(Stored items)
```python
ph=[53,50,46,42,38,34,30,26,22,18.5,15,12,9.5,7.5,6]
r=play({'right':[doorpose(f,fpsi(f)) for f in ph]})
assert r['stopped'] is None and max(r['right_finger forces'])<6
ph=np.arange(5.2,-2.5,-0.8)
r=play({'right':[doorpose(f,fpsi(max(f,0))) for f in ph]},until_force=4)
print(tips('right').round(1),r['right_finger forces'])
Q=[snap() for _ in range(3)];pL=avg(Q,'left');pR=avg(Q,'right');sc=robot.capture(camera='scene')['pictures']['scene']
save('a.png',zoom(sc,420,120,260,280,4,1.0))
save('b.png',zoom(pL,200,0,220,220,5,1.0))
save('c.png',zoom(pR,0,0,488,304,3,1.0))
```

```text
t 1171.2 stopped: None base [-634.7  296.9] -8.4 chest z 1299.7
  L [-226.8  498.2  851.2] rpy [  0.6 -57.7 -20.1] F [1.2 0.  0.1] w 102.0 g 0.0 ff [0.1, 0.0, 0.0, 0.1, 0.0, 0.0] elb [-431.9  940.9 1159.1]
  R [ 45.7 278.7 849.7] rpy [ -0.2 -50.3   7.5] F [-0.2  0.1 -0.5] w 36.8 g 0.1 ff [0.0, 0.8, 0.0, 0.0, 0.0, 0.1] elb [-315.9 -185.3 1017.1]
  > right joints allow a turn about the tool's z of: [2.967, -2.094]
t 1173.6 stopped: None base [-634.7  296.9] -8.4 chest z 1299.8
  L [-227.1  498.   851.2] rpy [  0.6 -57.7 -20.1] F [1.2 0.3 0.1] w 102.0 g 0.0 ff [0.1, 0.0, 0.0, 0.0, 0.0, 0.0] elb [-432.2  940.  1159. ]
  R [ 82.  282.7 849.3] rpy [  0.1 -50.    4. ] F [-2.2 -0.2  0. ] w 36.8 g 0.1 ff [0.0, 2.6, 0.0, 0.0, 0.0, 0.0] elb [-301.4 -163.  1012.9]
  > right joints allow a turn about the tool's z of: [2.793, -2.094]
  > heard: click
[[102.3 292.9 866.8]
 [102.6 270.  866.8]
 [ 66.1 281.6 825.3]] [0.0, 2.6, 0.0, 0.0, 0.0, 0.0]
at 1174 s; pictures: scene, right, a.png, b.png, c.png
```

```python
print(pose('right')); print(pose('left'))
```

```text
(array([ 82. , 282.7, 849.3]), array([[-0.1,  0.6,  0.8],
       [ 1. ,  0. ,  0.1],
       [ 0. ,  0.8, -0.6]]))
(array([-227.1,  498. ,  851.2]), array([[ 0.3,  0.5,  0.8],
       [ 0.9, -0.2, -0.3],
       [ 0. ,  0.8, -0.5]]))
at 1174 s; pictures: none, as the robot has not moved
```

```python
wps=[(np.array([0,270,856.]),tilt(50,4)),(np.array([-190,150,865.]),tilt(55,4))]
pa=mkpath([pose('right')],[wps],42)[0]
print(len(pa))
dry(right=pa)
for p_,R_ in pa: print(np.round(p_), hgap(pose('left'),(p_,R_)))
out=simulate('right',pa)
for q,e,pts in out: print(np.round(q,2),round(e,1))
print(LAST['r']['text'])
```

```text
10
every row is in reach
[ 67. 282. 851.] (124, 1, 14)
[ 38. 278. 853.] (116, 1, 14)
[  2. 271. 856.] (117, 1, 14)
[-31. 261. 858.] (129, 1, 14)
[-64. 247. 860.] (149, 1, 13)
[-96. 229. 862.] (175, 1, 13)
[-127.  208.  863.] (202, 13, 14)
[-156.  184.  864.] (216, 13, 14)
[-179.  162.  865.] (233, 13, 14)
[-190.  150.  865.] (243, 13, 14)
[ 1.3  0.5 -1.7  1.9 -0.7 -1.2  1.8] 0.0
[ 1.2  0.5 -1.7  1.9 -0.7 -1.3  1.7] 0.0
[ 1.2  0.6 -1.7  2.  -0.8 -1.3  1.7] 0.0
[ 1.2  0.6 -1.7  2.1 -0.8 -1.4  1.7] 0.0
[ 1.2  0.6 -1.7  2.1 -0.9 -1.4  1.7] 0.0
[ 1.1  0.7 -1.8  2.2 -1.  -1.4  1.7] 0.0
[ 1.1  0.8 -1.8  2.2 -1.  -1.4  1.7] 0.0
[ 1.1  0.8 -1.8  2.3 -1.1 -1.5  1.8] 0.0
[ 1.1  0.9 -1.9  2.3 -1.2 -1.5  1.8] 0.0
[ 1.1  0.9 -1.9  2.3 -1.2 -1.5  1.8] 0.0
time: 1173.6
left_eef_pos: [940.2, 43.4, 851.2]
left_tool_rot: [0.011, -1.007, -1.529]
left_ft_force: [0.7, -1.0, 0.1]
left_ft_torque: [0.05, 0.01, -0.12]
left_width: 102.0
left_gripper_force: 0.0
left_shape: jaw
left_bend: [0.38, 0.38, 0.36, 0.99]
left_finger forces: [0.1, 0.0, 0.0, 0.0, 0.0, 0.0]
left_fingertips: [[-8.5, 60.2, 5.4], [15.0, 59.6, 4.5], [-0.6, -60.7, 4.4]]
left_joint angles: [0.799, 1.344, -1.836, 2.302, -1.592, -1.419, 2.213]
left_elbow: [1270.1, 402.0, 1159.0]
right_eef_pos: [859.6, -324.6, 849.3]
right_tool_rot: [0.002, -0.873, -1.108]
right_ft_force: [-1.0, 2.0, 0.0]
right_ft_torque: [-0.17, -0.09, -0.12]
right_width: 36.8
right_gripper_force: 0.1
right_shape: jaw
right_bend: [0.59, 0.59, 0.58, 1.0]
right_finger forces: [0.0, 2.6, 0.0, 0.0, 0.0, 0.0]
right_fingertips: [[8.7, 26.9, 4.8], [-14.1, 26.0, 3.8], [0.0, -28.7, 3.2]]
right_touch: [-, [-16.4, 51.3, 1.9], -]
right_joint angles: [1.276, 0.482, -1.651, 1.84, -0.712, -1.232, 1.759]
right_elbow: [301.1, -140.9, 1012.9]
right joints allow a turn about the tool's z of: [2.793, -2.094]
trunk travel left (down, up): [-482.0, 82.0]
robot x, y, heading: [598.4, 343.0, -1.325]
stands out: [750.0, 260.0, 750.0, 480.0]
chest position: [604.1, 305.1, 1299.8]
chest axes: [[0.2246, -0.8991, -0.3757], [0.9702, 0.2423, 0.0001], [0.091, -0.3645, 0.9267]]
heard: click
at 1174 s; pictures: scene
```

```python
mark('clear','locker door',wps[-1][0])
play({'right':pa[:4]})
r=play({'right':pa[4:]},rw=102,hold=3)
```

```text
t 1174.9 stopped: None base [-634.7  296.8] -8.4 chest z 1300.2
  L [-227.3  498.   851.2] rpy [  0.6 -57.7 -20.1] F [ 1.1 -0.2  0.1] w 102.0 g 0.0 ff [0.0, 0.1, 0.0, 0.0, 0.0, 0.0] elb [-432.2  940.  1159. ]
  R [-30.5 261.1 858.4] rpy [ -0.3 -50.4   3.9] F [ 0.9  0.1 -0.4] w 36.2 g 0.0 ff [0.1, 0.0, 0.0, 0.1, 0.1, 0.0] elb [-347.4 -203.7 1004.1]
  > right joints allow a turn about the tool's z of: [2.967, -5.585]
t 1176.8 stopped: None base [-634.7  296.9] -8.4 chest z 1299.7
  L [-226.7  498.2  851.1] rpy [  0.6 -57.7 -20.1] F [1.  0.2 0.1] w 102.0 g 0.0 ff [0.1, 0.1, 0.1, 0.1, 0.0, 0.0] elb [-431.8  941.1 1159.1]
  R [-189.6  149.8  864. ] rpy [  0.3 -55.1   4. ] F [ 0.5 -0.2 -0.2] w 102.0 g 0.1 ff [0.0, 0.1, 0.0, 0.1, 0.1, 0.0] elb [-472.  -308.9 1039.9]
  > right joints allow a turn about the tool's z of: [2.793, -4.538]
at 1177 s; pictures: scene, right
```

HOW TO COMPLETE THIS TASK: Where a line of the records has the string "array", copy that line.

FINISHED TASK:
(array([ 82. , 282.7, 849.3]), array([[-0.1,  0.6,  0.8],
(array([-227.1,  498. ,  851.2]), array([[ 0.3,  0.5,  0.8],
wps=[(np.array([0,270,856.]),tilt(50,4)),(np.array([-190,150,865.]),tilt(55,4))]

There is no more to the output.